I put the queen cage into the hive on Monday last week.  On Friday I went over and found that the hive had not released the queen.  This would imply that the hive with no brood and eggs, has a queen.

I looked through every frame and found the queen.  She was small, with a small abdomen.  I wanted to kill her but just couldn't so I tried to pick her up on my hive tool.  Instead I flipped her out of the hive.  I looked on the ground and couldn't find her, although I found several bees who were flipped out with her.

I didn't have a queen excluder with me.  Jeff suggested that I put it under the hive so she couldn't get back in and that might have worked, but I didn't have one.

What to do?  I decided to break open a honey cell in one of the honey combs and get honey on my finger.  I held it to the openings in the queen cage and let the caged queen lick it off of my finger so she wouldn't starve.  When she quit licking I put her back into the hive in her cage in case the queen I flipped was injured and the bees would want a new queen.  I went to the mountains for the weekend.

Today I went back over there and the queen had still not been released.  I took a queen clip (borrowed) with me and on my second try was able to capture the queen (along with a drone and about three bees).  I dropped the whole contraption into a pillow case, made sure the Mississippi queen in her cage was placed well and went home.

I didn't know what to do with the queen.  She obviously is a dud and I should kill her.  But remember my experience back in 2009?  I swore I wouldn't kill a queen again.

So I brought her home and made a nuc.  I took a frame of brood and eggs from my MS nuc, I took some honey out of Drone Layer, and a frame of capped brood from there as well.  I added a frame of nectar and an empty frame.  I closed the front of the nuc up with screened wire and left them.
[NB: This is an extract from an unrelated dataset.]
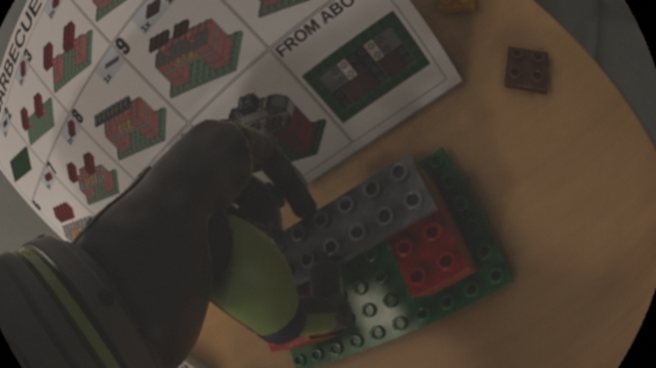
I still had the queen in the clip in the pillow case.  I decided that I would slip her in the clip between the frames overnight for the bees to get used to her.  Well, I opened up the pillow case.  All of the bees except the drone and the queen had escaped the clip.

Remember how she is a small queen?  As I picked up the clip, the queen slipped between the slats of the clip and flew away.  Exasperated and relieved, I released the drone.  As I leaned down to pick up the pillow case, the queen landed on my hand.  She had returned to me, since she didn't have a home to go to and the pillow case was her last resting place.

Really?  She wanted to come back to me.....OK, so now I have her in my possession again.  I clipped her back in the clip and put her in the pillow case.  She'll probably get out and be running around the pillow case.

I decided that at dusk, I'll put her in the nuc to be with the bees there.  If they don't want her, they can kill her.  I've given them a frame of brand new eggs to use to make a queen of their own.  I've closed off the tiny nuc so that they won't return to their own old hives and tomorrow I'll open the entrance back up again.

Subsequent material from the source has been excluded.